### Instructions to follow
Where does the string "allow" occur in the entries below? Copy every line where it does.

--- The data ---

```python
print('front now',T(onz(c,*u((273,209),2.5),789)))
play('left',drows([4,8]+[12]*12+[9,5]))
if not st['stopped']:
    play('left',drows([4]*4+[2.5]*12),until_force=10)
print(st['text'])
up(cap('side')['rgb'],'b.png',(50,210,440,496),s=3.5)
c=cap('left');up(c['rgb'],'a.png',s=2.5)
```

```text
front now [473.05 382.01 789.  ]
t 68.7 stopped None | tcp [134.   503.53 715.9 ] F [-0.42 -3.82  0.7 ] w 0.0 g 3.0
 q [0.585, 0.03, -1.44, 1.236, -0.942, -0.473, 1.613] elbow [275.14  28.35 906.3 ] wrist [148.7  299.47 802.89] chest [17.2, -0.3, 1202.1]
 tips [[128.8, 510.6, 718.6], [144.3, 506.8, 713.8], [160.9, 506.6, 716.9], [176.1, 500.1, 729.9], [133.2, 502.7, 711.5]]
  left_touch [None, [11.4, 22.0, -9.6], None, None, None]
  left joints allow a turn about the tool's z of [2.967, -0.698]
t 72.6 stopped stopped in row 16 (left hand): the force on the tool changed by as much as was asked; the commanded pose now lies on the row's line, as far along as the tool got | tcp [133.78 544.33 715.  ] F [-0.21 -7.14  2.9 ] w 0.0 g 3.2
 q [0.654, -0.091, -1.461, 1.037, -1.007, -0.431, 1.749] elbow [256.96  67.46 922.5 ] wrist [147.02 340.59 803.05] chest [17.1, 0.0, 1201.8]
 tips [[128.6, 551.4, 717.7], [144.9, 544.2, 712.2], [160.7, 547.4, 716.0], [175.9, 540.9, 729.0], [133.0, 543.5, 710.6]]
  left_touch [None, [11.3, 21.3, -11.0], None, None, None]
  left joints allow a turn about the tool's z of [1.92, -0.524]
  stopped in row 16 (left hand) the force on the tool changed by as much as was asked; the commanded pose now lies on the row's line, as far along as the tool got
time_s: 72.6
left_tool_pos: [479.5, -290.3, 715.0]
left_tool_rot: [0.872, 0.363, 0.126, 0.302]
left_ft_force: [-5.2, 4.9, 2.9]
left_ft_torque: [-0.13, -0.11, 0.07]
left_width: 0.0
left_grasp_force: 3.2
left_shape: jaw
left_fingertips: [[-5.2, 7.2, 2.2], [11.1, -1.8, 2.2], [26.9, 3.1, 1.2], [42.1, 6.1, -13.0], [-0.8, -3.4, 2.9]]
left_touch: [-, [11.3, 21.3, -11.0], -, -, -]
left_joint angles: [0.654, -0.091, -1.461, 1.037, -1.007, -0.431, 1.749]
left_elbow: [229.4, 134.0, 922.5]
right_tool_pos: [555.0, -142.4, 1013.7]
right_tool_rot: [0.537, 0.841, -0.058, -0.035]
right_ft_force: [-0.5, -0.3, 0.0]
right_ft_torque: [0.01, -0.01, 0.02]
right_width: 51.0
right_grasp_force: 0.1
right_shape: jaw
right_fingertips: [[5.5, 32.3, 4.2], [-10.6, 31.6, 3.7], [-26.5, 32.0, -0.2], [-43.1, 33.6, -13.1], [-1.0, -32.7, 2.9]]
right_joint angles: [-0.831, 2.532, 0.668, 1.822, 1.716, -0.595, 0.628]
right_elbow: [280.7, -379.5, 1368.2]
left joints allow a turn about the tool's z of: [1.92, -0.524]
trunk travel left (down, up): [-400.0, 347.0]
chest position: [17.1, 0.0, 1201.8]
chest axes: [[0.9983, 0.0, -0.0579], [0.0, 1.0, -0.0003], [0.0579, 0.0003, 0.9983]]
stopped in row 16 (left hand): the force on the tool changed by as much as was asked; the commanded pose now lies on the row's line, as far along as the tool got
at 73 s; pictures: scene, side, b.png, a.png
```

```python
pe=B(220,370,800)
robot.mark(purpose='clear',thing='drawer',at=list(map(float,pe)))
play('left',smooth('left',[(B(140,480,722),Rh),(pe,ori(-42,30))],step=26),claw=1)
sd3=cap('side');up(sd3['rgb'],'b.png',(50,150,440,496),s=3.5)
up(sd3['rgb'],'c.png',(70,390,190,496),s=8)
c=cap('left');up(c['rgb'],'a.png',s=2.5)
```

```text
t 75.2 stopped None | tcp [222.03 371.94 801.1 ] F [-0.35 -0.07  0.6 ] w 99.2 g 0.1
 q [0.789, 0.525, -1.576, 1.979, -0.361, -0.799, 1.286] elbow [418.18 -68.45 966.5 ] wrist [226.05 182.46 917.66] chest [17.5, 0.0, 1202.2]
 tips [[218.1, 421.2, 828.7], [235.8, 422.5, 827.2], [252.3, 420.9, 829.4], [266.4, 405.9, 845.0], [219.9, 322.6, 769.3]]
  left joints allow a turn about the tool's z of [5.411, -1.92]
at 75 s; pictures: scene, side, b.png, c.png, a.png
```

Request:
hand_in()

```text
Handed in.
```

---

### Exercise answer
  left joints allow a turn about the tool's z of [2.967, -0.698]
  left joints allow a turn about the tool's z of [1.92, -0.524]
left joints allow a turn about the tool's z of: [1.92, -0.524]
  left joints allow a turn about the tool's z of [5.411, -1.92]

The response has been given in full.